With Republicans having agreed to delay the trial proceedings for a couple of weeks, impeachment will be a boon for the fledgling Biden administration. The new president will get his major appointees confirmed and installed in the various executive departments and agencies. Meantime, Biden will get a double windfall.

First, impeachment will distract attention from the new administration’s unimpressive start on vaccine roll-out. Biden was not elected because Americans were desperate to rejoin the Paris climate accords and ensure that mediocre boy-athletes could rack up medals in girls’ high-school sports. He was elected to do two things: not be Trump temperamentally and lead the country past COVID-19. So far, as Jim Geraghty expertly details daily, the vaccination ramp-up has been less than ambitious; the biggest problems continue to be coordination with and distribution by Democrat-controlled states; and the biggest scandal is extortion by the Democrat-patron teachers unions, which is keeping kids out of public schools. Impeachment will give the media-Democrat complex something else to spotlight.

Second, as an opportunity for centrist Democrats and post-American progressives to unite against their arch-nemesis, impeachment will, for a time, distract attention from President Moderate-Joe’s efforts to throw his left flank the red meat it was mostly denied in his cabinet selections. A few weeks of Donald Trump coverage couldn’t come at a better time, with Biden appeasing the climate-alarmists, killing the popular Keystone XL pipeline (and killing thousands of jobs with it), making way for a raft of economy-stifling regulations, doubling down on transgender ideology and immigration amnesty, planning to rejoin the ludicrous Iran nuclear deal, and intensifying societal tensions by selectively condemning insurrectionist violence.

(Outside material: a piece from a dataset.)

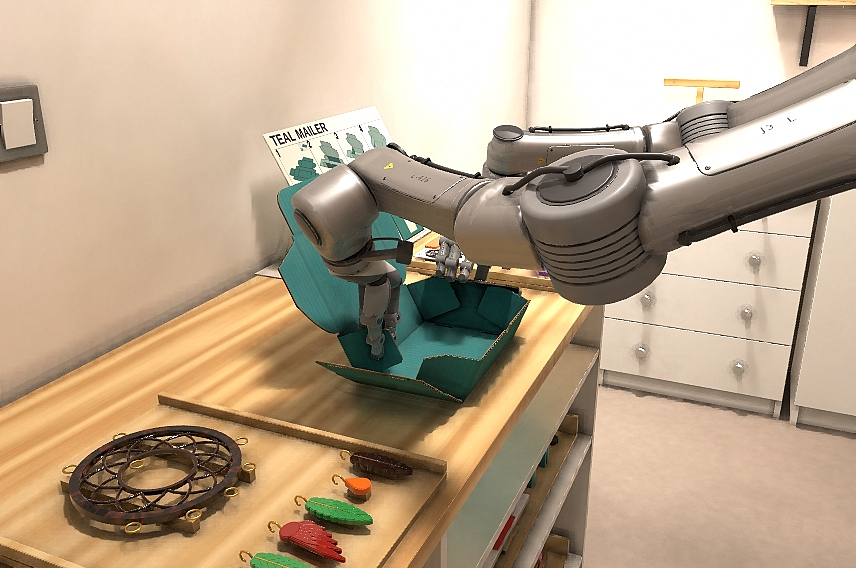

Finally, as the Left perceptively sees it, the impeachment trial is already causing deep rifts in Republican and conservative circles. Democrats do not delude themselves into believing Trump will be convicted at the Senate trial and disqualified from future office. To the contrary, they want him to remain a force, wreaking havoc on the 2022 GOP midterm-election effort and the 2024 presidential campaign — splitting the party; forcing the nomination of Trump-populists with narrow appeal who cannot win general elections; and either getting himself nominated or mounting an independent presidential run that will geometrically increase the chance that Democrats hold on to the White House.

Democrats do not want to disqualify Trump. They want to keep him radioactive. They want to remind the country in lurid detail of the former president’s role in the lethal January 6 rioting — the demagogic speech, the failure to take action while the seat of government was under siege. And then they want to force a vote — conviction or acquittal — that will be framed as every GOP senator’s choice to stand with Trump or against him.

How do Democrats want Republicans to vote? No matter . . . it’s a win-win.